What if we never had decentralization because we misunderstood what it would look like? And what if what it looks like—is many, many things?
One problem of visualizing decentralization is that our models for it historically come from those who have detested it. In a sense, attacks on decentralization begin as early as the Greeks, with a charge leveled by Heroditus and Plato—that democracy fails because hucksters inevitably rise to exploit the ignorant masses.
In a sense, it is an argument that survives today, even among cryptocurrency adherents. As Bitcoin’s price finds itself hijacked by Jekyll-Hyde maneuvers of the occasional richest man in the world and his evident archnemesis, well, it’s hard not to be sympathetic to the arguments of Greeks that left to our own devices, we are not very good at electing our own Gods.
Still, the first step to undermining this argument is to visualize it. In both Plato’s Republic and Herodotus' Histories, an upstart philosopher makes the mistake of arguing that democracy will empower the masses by giving them liberty. No longer will humanity be subjected to a ruler, as they would in tyranny.
Now, instead, they will elect their own rulers.
It is, above all, a difference of vectors.
“Offices of state are exercised by lot, and the magistrates are compelled to render account of their action: and finally all matters of deliberation are referred to the public assembly,” explains the democratic ideologue in Heroditus; democracy, says Socrates in the Republic, “comes into being when the poor, winning the victory, grant the rest of the citizens an equal share in both citizenship and offices—and for the most part these offices are assigned by lot.”
This argument turns out to lay the terms for its own undoing. Rather than argue against democratic principles of liberty and freedom, Herodotus and Plato embrace them—in order to claim that they are the first casualties of democracy itself. “Whence arose the liberty which we possess?” asks Darius, Herodotus’ thoughtful champion of tyranny. He answers clearly: from the despot who maintains an orderly state. Certainly, he clarifies, liberty does not arise from the people, who begin to cluster in backroom cabals where “there arise among the corrupt men not enmities but strong ties of friendship: for they who are acting corruptly to the injury of the commonwealth put their heads together secretly to do so.” The problem with democracy isn’t simply that it offers freedom, but that it fails to protect it.
Democracy, paradoxically, is not democratic at all, but turns out to be an awful kind of tyranny—a tyranny of chiselers, of the corrupt sort who are able to connive the dumb masses into giving them power in the first place. Plato’s more extensive argument against democracy also reverts to this point. Democracy empowers two types of unsavory and “spendthrift” citizens, “the most enterprising and vigorous portion being leaders and the less manly spirits followers.” In other words, democracy empowers a ruling class that gruesomely “makes speeches and transacts business” to exploit sheep-like followers, and just as horribly, it empowers the sheep-like followers to elect their own exploitation, as they “swarm and settle about the speaker's stand and keeps up a buzzing.”
Listen carefully, and you can hear Plato attacking early capitalism: suave salesmen peddling snake oil, working crowds into a frenzy, feeding on the masses’ social and financial capital to enrich their own.
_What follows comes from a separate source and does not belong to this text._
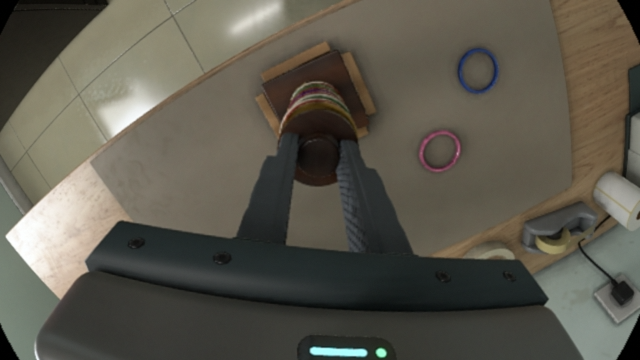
Indeed, it is hard not to see that story playing out on something like Twitter, a kind of democracy-turned-tyranny, in which followers turn into worshipers for those who thrive off their attention and command the space (and stock market) in turn.
And so, the diagram looks much the same as before, but the vectors open themselves to a more cynical reading, suggesting the ways that swindlers suck power from the masses for their own despotic gain.
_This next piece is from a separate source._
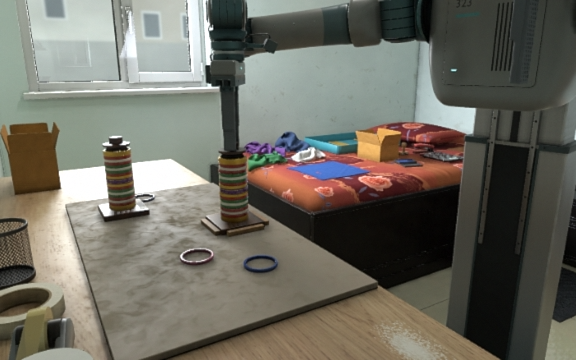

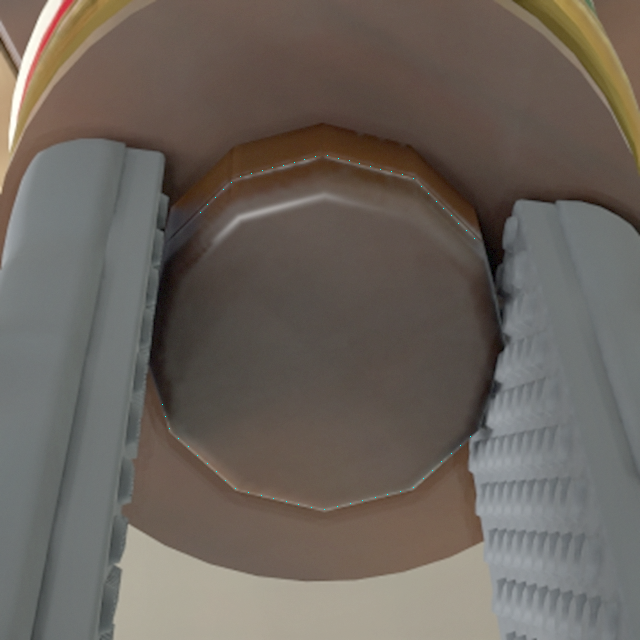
But what if we pause and say that there’s a deeper issue here—that only the vectors have changed, while the underlying structure has remained the same?
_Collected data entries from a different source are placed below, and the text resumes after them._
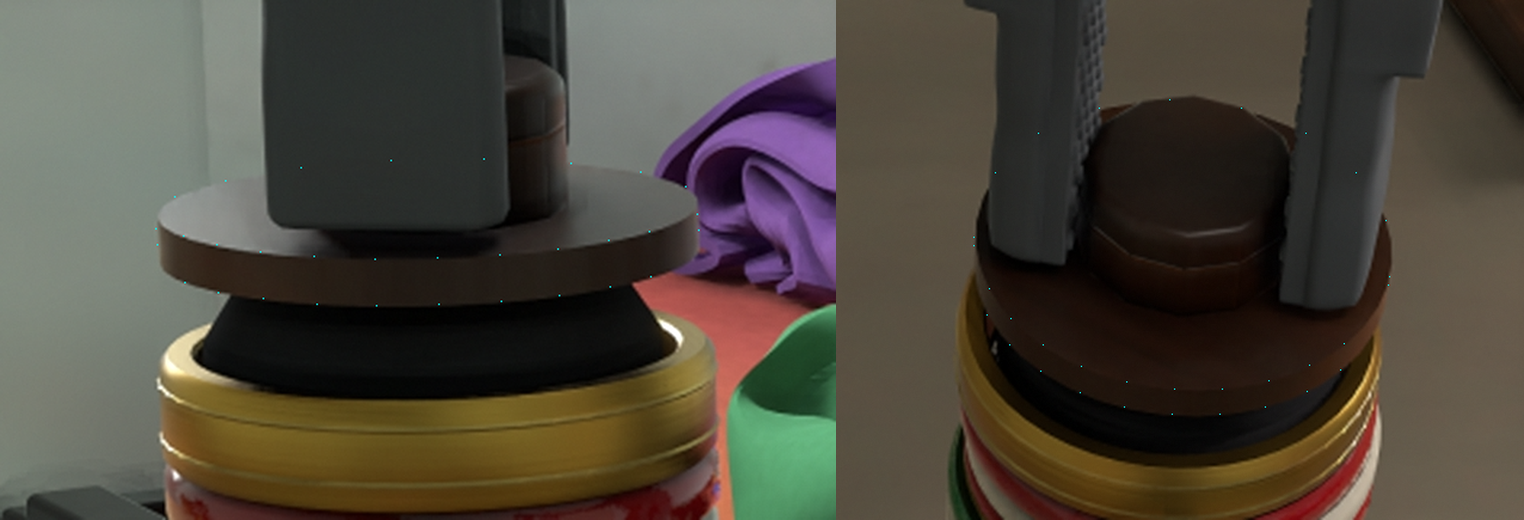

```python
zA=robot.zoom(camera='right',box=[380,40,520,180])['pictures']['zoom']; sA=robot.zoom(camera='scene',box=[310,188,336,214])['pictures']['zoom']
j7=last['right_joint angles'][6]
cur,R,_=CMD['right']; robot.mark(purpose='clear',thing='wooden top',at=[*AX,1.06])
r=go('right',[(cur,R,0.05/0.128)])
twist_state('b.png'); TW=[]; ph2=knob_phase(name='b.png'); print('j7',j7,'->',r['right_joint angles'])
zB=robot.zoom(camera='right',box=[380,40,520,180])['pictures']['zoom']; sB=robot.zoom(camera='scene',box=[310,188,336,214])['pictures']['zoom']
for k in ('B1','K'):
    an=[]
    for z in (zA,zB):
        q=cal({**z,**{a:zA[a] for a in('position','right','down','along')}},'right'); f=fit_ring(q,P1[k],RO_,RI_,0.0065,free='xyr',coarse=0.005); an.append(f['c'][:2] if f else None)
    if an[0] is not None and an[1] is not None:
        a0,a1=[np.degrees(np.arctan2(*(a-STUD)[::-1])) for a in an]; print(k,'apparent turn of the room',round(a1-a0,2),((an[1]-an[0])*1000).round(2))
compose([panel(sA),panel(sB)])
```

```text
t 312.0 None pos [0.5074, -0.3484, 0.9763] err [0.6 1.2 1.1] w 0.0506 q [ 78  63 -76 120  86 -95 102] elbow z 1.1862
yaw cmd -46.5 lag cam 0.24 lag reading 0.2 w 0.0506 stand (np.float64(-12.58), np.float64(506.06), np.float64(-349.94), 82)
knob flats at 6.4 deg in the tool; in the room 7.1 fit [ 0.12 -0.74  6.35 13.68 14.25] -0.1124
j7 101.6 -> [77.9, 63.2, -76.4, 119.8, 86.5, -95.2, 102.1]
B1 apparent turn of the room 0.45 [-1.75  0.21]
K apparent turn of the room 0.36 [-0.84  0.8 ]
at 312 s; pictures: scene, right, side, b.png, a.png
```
Indeed, Plato and Herodotus’s assumption that the body politic will inevitably revert to a hierarchy turns out to be a kind of foundational myth for centuries of political thought. When the social contract theorists—Hobbes, Locke, Rousseau—describe the various ways that citizens give up their rights to a sovereign to rule them in turn, they’re effectively describing a sequence in which people unite to create a bottom-up hierarchy for the sole purpose of devising a top-bottom hierarchy.
But what if there were a structure that could maintain its own decentralization?
In fact, late in the 20th century, two political philosophers would propose another model entirely, nearly an anti-model resistant to fixed-state imaging. They, too, sensed that all traditional forms of government maintained the same system with different vectors. And in A Thousand Plateaus, Gilles Deleuze and Félix Guattari propose their own decentralized alternative: “the rhizome.”
“In contrast to centered (even polycentric) systems with hierarchical modes of communication and pre-established paths, the rhizome is an acentered, non-hierarchical, non-signifying system without a General and without an organizing memory or central automation, defined solely by a circulation of states… A rhizome has no beginning or end; it is always in the middle, between things, interning, intermezzo… unlike trees or their roots, the rhizome connects any point to any other point, and its traits are not necessarily linked to traits of the same nature; it brings into play very different regimes of signs.”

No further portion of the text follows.